The new concept, Steeg says, puts Mardi Gras back in the people’s hands; participating in the actual parades is prohibitively expensive and often only afforded by the elite. With the house float, anyone can be a part of the exhibition. While around 3,000 houses are part of the initial tour, it’s thought that close to 8,000 have transformed their homes for the occasion.
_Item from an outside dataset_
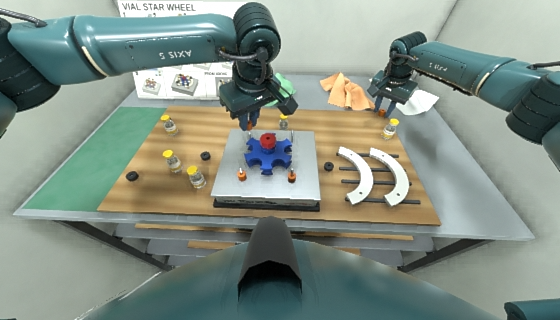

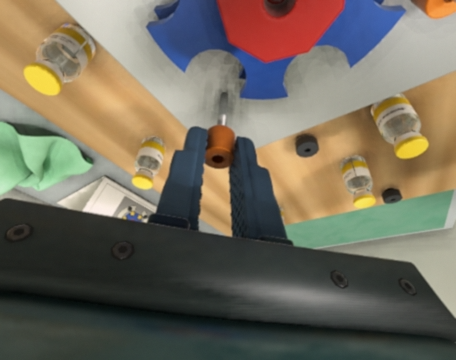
2021’s Mardi Gras offers a case study of the restorative power of architecture, cultural heritage and design. The effect of shuttered museums and cultural sites and the nation’s Capitol Building shrouded in fencing takes a toll on the human spirit. And, while this year’s display is fleeting in physicality, it endures in memory at a time when people like Steeg need it most.

“So much effort went into it to give joy to other people,” she says. “It’s been said that you can cancel parades, but you can’t cancel Mardi Gras. New Orleanians have always known this. Now the rest of the world knows that parades are just a small part of the magic.”